British police officers guard the Mall in central London where the London Marathon finish line will be on Sunday. (Lefteris Pitarakis/AP)

British police officers guard the Mall in central London where the London Marathon finish line will be on Sunday. (Lefteris Pitarakis/AP)

“The London Marathon is shocked and deeply saddened by the news from Boston and the terrible atrocity that happened at the Boston Marathon. It’s an awful day for Boston, but also for the family of athletics,” said London Marathon Chief Executive Nick Bitel.

Though it is 84 years younger than the Boston Marathon, this weekend’s London Marathon has become a major attraction for both runners and spectators. Owen Gibson of The Guardian joined Bill Littlefield from London to discuss the upcoming race.

BL: London authorities, of course, have some very recent experience with the Olympics and the attendant security.

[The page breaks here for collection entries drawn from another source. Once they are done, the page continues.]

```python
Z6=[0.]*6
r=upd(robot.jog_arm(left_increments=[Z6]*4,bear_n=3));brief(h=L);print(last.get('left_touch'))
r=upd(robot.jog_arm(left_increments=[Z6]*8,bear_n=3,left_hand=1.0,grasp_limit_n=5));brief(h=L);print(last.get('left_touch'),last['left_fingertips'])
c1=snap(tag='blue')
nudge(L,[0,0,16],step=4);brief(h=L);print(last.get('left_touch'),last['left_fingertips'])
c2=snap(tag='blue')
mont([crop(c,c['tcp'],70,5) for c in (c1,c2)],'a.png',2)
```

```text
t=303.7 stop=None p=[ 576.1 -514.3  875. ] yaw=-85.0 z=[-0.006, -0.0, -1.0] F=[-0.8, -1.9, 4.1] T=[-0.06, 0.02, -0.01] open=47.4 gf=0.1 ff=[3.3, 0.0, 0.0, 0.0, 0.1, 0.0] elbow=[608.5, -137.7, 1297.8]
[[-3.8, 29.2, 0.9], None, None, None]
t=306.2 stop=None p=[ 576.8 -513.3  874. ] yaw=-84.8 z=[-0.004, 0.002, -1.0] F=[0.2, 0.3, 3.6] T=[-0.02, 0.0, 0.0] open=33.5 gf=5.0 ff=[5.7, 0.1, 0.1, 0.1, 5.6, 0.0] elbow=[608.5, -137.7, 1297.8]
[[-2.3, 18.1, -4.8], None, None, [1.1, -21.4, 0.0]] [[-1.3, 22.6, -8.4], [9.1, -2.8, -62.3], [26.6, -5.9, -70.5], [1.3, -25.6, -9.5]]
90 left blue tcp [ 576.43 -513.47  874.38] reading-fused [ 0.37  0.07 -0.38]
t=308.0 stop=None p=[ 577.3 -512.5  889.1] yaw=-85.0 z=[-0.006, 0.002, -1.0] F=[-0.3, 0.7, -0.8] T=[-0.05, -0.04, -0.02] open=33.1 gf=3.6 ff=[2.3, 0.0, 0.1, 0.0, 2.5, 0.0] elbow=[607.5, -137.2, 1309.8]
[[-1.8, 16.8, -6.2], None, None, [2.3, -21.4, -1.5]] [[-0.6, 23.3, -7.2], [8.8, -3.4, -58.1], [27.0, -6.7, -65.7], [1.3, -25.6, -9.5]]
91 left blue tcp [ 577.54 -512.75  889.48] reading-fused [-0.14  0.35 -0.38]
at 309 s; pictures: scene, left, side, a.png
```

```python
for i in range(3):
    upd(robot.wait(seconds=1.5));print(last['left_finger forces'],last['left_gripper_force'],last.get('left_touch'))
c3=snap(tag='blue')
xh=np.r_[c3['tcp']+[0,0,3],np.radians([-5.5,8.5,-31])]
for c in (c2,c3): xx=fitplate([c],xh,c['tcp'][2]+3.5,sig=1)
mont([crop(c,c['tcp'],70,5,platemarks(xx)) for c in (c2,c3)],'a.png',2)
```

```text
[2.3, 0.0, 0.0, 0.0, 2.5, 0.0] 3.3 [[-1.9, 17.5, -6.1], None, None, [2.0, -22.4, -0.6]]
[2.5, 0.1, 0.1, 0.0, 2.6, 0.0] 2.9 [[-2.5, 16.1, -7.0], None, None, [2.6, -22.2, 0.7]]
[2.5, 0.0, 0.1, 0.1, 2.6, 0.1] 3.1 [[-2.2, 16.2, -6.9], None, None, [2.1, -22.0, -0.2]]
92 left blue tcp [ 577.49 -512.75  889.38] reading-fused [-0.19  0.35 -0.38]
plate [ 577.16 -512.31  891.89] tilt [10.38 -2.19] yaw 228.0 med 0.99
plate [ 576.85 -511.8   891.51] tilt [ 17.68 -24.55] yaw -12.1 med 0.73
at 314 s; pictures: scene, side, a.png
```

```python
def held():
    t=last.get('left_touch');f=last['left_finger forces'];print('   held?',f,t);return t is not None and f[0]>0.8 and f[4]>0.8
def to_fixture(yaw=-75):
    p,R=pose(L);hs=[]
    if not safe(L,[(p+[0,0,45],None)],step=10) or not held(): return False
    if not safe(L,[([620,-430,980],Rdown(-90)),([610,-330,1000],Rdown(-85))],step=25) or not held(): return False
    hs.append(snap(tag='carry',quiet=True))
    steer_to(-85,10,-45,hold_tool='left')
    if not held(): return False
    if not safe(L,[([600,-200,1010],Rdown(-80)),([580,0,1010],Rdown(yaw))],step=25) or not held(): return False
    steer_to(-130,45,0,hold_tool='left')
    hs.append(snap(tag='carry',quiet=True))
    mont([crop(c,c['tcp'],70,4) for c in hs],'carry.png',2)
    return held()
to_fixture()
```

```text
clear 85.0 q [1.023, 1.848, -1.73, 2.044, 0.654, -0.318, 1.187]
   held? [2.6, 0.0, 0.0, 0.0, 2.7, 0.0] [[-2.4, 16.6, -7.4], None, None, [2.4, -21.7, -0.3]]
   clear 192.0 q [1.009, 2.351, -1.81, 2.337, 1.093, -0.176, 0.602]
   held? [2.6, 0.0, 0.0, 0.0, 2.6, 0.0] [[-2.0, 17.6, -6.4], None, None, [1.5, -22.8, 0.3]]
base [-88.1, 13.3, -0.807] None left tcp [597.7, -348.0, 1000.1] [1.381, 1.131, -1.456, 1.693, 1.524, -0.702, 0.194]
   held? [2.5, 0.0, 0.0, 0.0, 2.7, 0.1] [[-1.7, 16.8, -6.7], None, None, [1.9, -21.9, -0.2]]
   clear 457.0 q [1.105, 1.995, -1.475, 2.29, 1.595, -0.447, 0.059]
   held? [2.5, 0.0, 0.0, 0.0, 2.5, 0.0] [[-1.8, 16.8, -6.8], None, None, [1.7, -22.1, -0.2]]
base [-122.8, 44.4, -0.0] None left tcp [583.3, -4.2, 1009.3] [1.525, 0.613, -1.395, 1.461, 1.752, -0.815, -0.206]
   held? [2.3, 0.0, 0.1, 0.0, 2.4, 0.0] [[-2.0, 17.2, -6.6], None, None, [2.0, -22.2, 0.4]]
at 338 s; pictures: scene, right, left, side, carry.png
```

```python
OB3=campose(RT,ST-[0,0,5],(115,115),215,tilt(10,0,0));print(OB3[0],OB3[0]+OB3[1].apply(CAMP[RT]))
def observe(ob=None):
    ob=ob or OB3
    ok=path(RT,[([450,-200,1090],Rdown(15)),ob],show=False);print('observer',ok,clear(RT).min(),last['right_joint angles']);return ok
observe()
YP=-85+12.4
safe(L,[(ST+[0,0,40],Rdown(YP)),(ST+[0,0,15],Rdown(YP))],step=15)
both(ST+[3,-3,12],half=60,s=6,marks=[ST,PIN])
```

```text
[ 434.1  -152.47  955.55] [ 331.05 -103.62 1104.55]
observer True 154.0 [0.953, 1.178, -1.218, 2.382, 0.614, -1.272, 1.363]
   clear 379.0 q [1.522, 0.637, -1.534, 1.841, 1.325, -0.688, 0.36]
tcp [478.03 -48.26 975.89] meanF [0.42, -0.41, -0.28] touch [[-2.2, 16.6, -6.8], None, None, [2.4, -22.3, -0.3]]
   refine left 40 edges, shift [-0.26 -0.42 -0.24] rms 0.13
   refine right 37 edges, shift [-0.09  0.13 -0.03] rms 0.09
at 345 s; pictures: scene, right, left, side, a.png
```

Did that make it easier for Bitel and others to decide to hold the London Marathon as planned?

OG: I’m sure the confidence they gained from the Olympics last summer may have been a factor. I mean some of the marathon organizers were very heavily involved in putting on the marathon during the Olympics and certainly when the sports minister spoke about the issue he certainly cited the Olympics, and the fact we had managed to carry that off gave him some comfort. But as lots of people here have pointed out this week as well, you know, you can never entirely secure a 26-mile course. That was one of the reasons why the marathon and the cycling road race were the two things that I think worried organizers and security experts most ahead of the Olympics. So I mean I think on the one hand it does give comfort but on the other hand everyone’s aware that you can’t ever make anything 100 percent safe

BL: What was the reaction in London when it news arrived there of Monday’s attack?

OG: Well shock that not only a sporting event had been targeted but a mass-participation sporting event, if you like. That was very much the first reaction, the fact that, you know, not only was this a sporting event but the fact that it was the recreational end of it, if you like, that was targeted. And then I think, you know, kind of a deep sense of empathy and sympathy, obviously. I mean we’ve seen a real outpouring of that this week. And the fact that this other marathon was so close I think sort of heightened that and given a sense of a focused, in a sense, I think there will be an element of sort of people running in sympathy and in solidarity and in sort of defiance.

BL: You’ve spoken of sympathy and of empathy. I wonder, has London planned a special tribute to Boston?

OG: Yeah, there’s a few things that have been officially organized if you like and other things that seem to be sort of bubbling up on social media and that sort of thing. I mean organizers have decided that everybody who’s running will be offered a black ribbon along with a race number to wear on their clothing. They’re also going to hold periods of silence before each start and then there’s this social media campaign for runners to cover their heart with their hand as they cross the finish line, which I think is quite a nice, quite simple gesture, and then that seems to be getting a lot of support as well, so I think you’ll see other sort of expressions of sympathy from individual runners as well.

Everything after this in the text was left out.